それほどの危機感があるなら、男系男子の絶えない制度をなぜ模索しようとしないのでしょう。危機を煽って、一気に女系継承に突き走るのは論理的とはいえません。

園部:男尊女卑の価値観が残るなかで、「女性宮家」や「女性・女系天皇」について話し合うのは、なかなか困難だろう。

男女平等問題ではないことはこれまで何度も何度も言及してきました。過去に女性天皇が存在しないのではありません。夫があり、妊娠中、子育て中の女性天皇が存在しないのです。女性ならば、民間出身であっても皇后となり、摂政ともなれます。

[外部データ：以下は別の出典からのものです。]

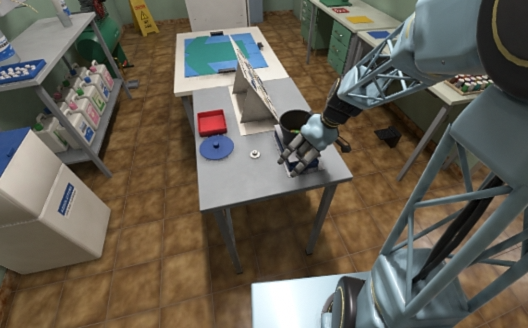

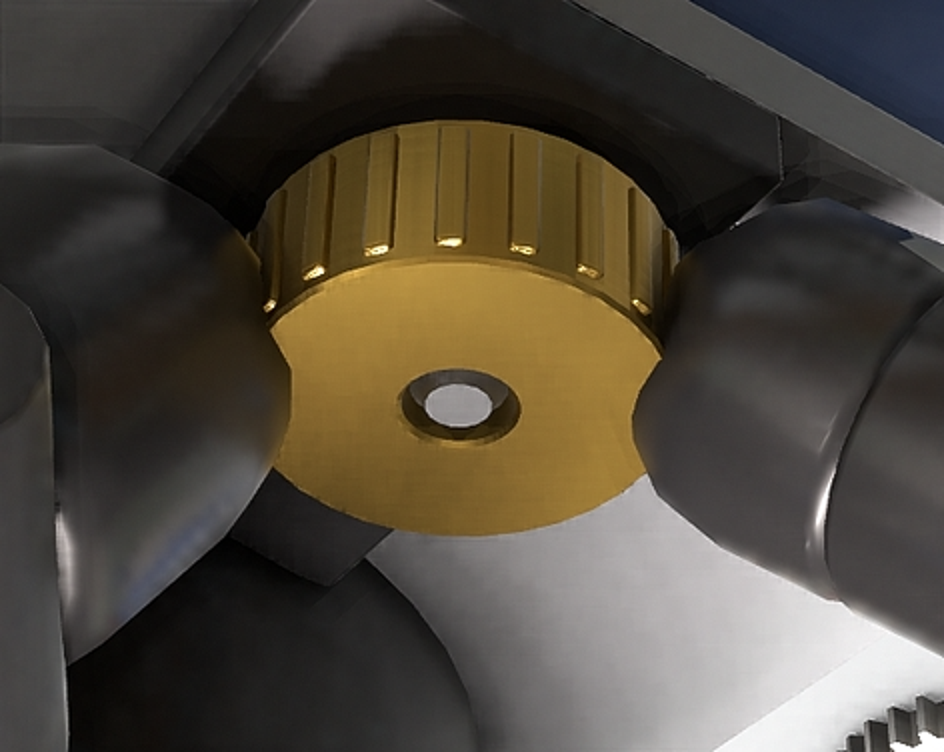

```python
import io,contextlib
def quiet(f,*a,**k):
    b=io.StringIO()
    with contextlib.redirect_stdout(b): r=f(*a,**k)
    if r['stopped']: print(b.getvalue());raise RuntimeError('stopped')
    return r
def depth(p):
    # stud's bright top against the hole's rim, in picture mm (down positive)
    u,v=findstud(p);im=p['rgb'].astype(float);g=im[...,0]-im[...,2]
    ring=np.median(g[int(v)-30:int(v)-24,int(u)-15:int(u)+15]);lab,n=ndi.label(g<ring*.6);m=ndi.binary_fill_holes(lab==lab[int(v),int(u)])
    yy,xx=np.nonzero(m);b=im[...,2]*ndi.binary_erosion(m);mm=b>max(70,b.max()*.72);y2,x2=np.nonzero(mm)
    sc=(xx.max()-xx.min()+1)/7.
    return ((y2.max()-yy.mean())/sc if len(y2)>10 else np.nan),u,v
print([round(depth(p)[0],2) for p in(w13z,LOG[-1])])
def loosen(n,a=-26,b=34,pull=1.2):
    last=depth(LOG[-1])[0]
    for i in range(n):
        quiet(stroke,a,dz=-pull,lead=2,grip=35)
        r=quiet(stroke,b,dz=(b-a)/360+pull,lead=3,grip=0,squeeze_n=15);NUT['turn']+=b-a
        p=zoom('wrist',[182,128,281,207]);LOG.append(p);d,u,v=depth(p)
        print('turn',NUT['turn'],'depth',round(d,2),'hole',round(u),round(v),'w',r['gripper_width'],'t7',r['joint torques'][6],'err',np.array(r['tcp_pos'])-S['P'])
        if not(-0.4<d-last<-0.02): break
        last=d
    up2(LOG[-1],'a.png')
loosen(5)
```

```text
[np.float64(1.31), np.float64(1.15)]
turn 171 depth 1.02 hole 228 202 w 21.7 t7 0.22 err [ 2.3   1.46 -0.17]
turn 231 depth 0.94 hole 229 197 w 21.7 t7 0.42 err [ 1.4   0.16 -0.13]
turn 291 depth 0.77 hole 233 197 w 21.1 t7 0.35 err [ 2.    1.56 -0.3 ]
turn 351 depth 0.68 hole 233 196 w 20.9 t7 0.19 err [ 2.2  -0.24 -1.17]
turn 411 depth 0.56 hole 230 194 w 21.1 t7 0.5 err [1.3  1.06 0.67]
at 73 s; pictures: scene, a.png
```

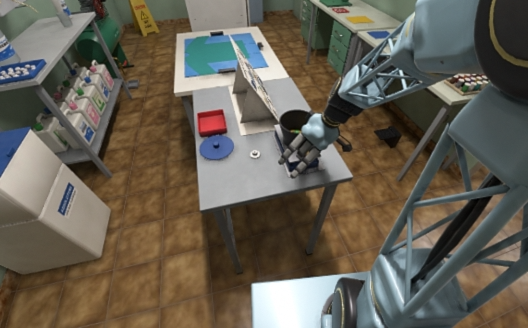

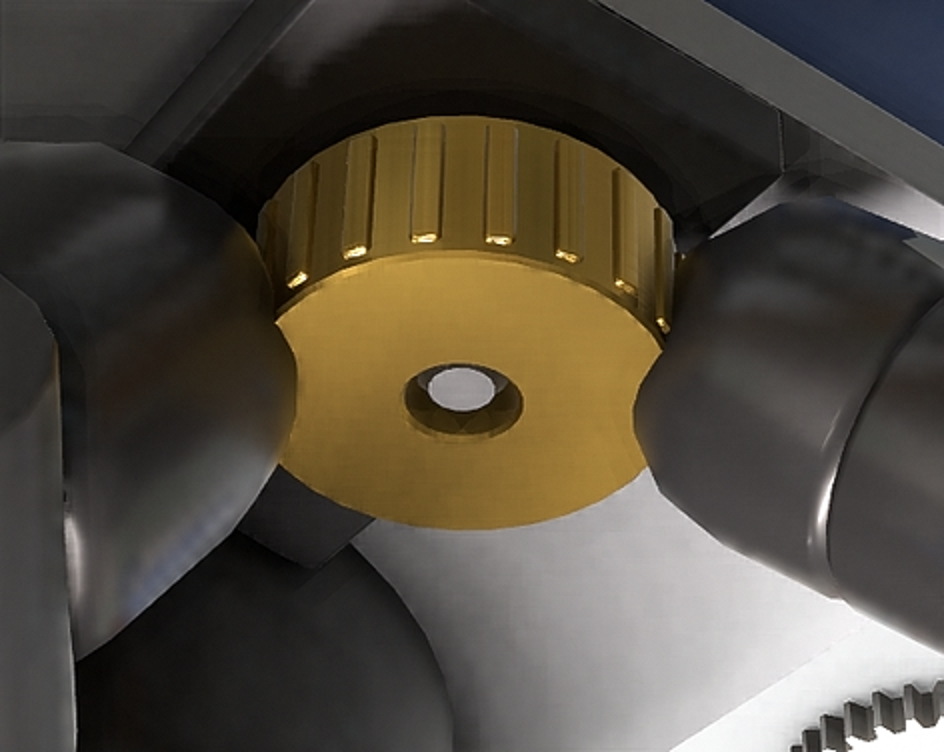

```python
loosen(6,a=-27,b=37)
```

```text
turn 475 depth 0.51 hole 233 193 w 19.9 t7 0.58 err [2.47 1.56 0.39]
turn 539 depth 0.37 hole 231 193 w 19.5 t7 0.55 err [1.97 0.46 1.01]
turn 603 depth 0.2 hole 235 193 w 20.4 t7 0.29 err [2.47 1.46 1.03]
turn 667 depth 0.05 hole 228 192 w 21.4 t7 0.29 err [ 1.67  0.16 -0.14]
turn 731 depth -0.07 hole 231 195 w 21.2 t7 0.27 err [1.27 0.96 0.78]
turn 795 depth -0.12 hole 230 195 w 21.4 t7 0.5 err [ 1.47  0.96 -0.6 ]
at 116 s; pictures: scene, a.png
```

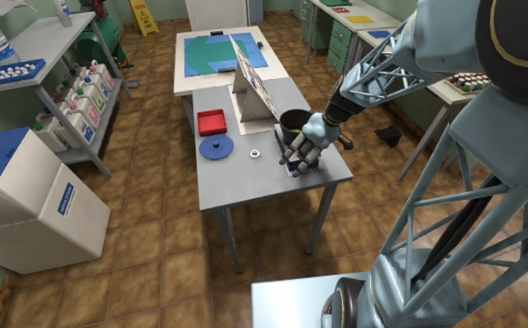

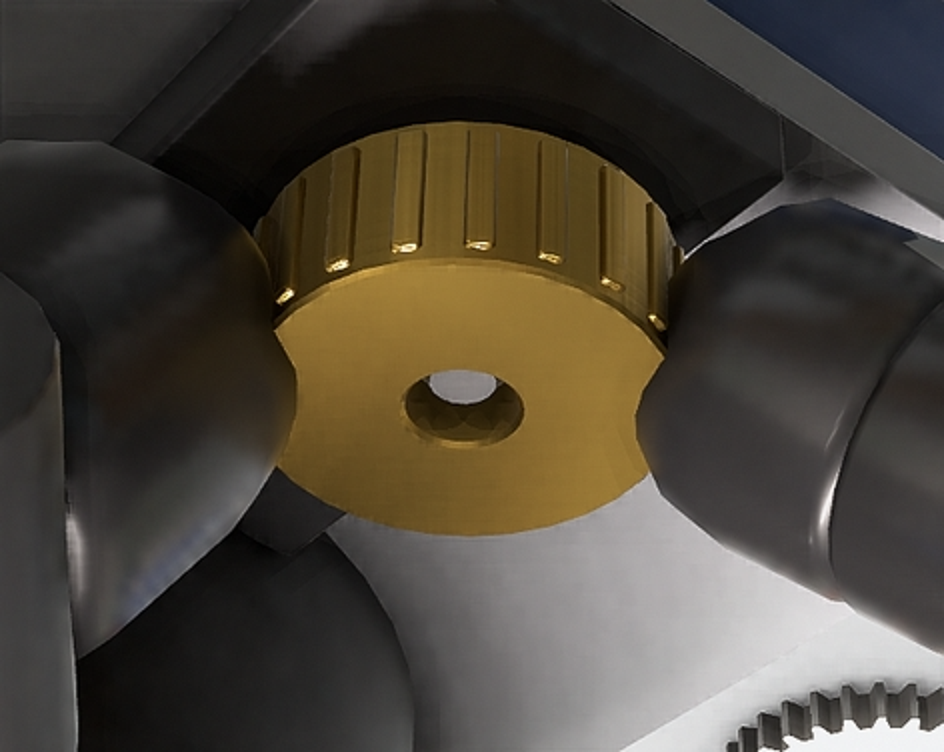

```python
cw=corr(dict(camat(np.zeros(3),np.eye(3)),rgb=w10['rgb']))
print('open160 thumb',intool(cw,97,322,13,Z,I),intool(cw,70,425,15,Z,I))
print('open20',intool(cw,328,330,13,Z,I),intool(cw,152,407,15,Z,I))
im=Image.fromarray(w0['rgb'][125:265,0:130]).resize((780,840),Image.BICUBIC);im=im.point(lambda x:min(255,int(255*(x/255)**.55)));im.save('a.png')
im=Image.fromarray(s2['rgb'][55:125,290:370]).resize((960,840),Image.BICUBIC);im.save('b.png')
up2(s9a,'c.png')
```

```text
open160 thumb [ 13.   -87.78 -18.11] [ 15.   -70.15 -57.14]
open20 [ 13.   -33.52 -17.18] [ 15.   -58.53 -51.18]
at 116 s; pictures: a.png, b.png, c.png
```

これは男女差別でしょうか。

そして対談はいよいよ核心に迫ります。

御厨:男系男子でなければ「困る」の根拠がいまいち明確でない。「皇統は男系で続いてきたから男系であるべき」以上の根拠が出ない。
園部:例えば、日本の皇室が範としてきた英国王室に君臨するのは、エリザベス女王だ。英国は、日本では想像できないほど厳格な階級社会だ。だけど、階級の頂点に位置する王室のトップが女性であることを、英国民は受け入れている。
 これは王室を継ぐのは、「血筋の近さ」であって、男であるか女であるかは重要ではないことを証明している。

お二人は政府の有識者会議などに関わり、多くの資料に目を通しているはずですが、どうやら基本中の基本をご存知ないようです。座長代理を務めるような御仁にそんなことがあるんでしょうか。まったくの驚きです。

明治の時代には女帝容認は火急の案件でしたが、否定されました。なぜなのか、近代史を学んだことがないのでしょうか。ヨーロッパの王室なら王族同士が婚姻し、女王即位の後は王朝が交替します。だからこそ、明治人はヨーロッパ流の継承制度を学ばなかったのではないのですか。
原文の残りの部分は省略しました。